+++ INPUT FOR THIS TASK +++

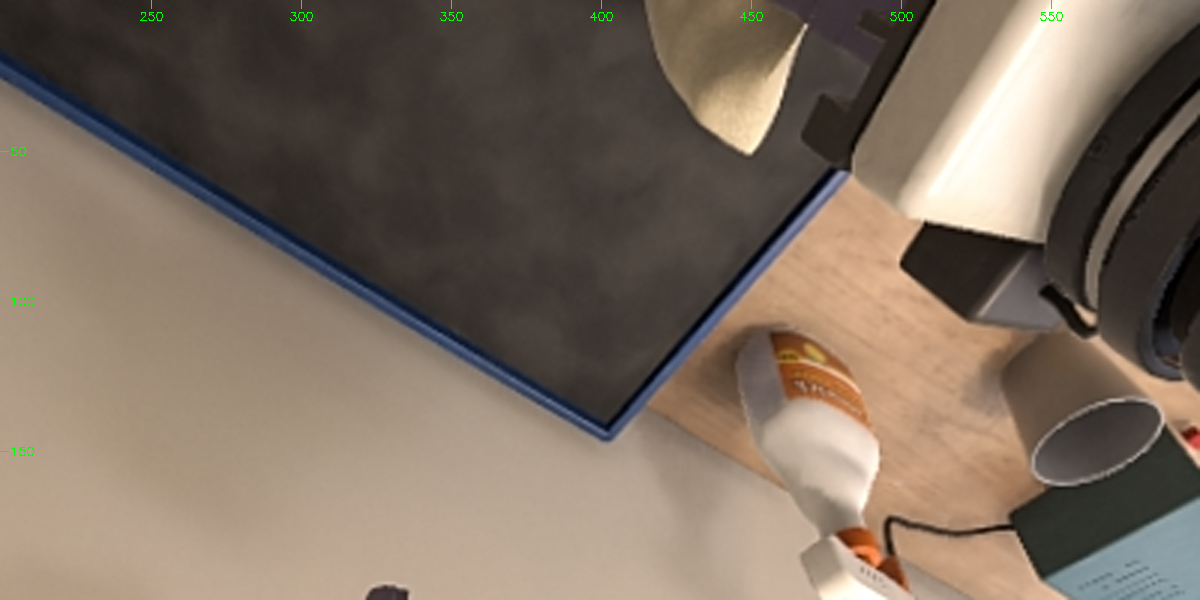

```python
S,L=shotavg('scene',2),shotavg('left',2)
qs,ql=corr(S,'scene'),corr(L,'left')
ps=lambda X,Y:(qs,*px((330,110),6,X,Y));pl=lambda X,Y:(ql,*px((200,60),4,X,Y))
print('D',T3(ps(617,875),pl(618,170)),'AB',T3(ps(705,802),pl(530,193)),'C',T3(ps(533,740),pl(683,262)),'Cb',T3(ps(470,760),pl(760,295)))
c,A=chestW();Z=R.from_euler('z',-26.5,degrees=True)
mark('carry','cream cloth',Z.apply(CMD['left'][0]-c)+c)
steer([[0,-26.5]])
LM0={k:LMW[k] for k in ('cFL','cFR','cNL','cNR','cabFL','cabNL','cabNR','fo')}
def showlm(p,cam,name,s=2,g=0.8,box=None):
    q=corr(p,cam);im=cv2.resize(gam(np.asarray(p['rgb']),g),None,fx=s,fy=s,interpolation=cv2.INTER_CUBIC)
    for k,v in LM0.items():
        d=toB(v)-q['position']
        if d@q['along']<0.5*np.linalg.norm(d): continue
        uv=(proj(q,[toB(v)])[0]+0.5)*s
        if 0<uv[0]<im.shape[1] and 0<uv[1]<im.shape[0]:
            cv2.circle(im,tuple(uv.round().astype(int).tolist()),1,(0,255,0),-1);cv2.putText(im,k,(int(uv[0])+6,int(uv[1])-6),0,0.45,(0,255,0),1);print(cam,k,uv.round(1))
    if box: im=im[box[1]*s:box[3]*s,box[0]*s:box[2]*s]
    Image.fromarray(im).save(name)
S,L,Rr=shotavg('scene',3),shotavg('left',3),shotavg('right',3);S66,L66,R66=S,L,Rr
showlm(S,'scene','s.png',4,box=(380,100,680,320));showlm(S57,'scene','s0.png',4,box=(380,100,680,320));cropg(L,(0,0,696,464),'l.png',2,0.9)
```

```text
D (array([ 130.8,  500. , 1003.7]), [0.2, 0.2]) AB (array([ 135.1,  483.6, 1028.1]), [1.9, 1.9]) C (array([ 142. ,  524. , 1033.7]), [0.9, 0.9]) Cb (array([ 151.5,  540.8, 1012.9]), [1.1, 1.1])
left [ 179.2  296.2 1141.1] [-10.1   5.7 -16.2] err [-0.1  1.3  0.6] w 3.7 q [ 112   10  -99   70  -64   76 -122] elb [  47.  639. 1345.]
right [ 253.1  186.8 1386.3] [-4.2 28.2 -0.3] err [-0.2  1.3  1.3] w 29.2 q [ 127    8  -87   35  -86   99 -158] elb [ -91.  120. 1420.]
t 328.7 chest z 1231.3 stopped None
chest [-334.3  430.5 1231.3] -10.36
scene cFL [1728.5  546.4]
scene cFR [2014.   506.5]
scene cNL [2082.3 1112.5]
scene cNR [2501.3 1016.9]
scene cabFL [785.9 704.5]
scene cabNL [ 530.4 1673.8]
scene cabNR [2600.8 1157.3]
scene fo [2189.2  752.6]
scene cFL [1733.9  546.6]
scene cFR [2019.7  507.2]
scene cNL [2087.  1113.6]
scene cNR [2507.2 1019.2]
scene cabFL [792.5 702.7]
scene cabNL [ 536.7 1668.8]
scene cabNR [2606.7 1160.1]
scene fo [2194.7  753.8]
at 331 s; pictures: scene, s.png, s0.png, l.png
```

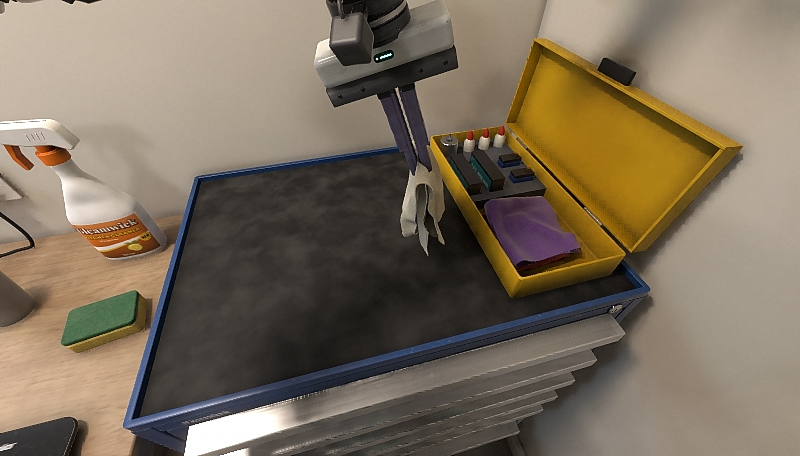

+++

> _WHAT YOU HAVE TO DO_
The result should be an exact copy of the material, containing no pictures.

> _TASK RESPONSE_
```python
S,L=shotavg('scene',2),shotavg('left',2)
qs,ql=corr(S,'scene'),corr(L,'left')
ps=lambda X,Y:(qs,*px((330,110),6,X,Y));pl=lambda X,Y:(ql,*px((200,60),4,X,Y))
print('D',T3(ps(617,875),pl(618,170)),'AB',T3(ps(705,802),pl(530,193)),'C',T3(ps(533,740),pl(683,262)),'Cb',T3(ps(470,760),pl(760,295)))
c,A=chestW();Z=R.from_euler('z',-26.5,degrees=True)
mark('carry','cream cloth',Z.apply(CMD['left'][0]-c)+c)
steer([[0,-26.5]])
LM0={k:LMW[k] for k in ('cFL','cFR','cNL','cNR','cabFL','cabNL','cabNR','fo')}
def showlm(p,cam,name,s=2,g=0.8,box=None):
    q=corr(p,cam);im=cv2.resize(gam(np.asarray(p['rgb']),g),None,fx=s,fy=s,interpolation=cv2.INTER_CUBIC)
    for k,v in LM0.items():
        d=toB(v)-q['position']
        if d@q['along']<0.5*np.linalg.norm(d): continue
        uv=(proj(q,[toB(v)])[0]+0.5)*s
        if 0<uv[0]<im.shape[1] and 0<uv[1]<im.shape[0]:
            cv2.circle(im,tuple(uv.round().astype(int).tolist()),1,(0,255,0),-1);cv2.putText(im,k,(int(uv[0])+6,int(uv[1])-6),0,0.45,(0,255,0),1);print(cam,k,uv.round(1))
    if box: im=im[box[1]*s:box[3]*s,box[0]*s:box[2]*s]
    Image.fromarray(im).save(name)
S,L,Rr=shotavg('scene',3),shotavg('left',3),shotavg('right',3);S66,L66,R66=S,L,Rr
showlm(S,'scene','s.png',4,box=(380,100,680,320));showlm(S57,'scene','s0.png',4,box=(380,100,680,320));cropg(L,(0,0,696,464),'l.png',2,0.9)
```

```text
D (array([ 130.8,  500. , 1003.7]), [0.2, 0.2]) AB (array([ 135.1,  483.6, 1028.1]), [1.9, 1.9]) C (array([ 142. ,  524. , 1033.7]), [0.9, 0.9]) Cb (array([ 151.5,  540.8, 1012.9]), [1.1, 1.1])
left [ 179.2  296.2 1141.1] [-10.1   5.7 -16.2] err [-0.1  1.3  0.6] w 3.7 q [ 112   10  -99   70  -64   76 -122] elb [  47.  639. 1345.]
right [ 253.1  186.8 1386.3] [-4.2 28.2 -0.3] err [-0.2  1.3  1.3] w 29.2 q [ 127    8  -87   35  -86   99 -158] elb [ -91.  120. 1420.]
t 328.7 chest z 1231.3 stopped None
chest [-334.3  430.5 1231.3] -10.36
scene cFL [1728.5  546.4]
scene cFR [2014.   506.5]
scene cNL [2082.3 1112.5]
scene cNR [2501.3 1016.9]
scene cabFL [785.9 704.5]
scene cabNL [ 530.4 1673.8]
scene cabNR [2600.8 1157.3]
scene fo [2189.2  752.6]
scene cFL [1733.9  546.6]
scene cFR [2019.7  507.2]
scene cNL [2087.  1113.6]
scene cNR [2507.2 1019.2]
scene cabFL [792.5 702.7]
scene cabNL [ 536.7 1668.8]
scene cabNR [2606.7 1160.1]
scene fo [2194.7  753.8]
at 331 s; pictures: scene, s.png, s0.png, l.png
```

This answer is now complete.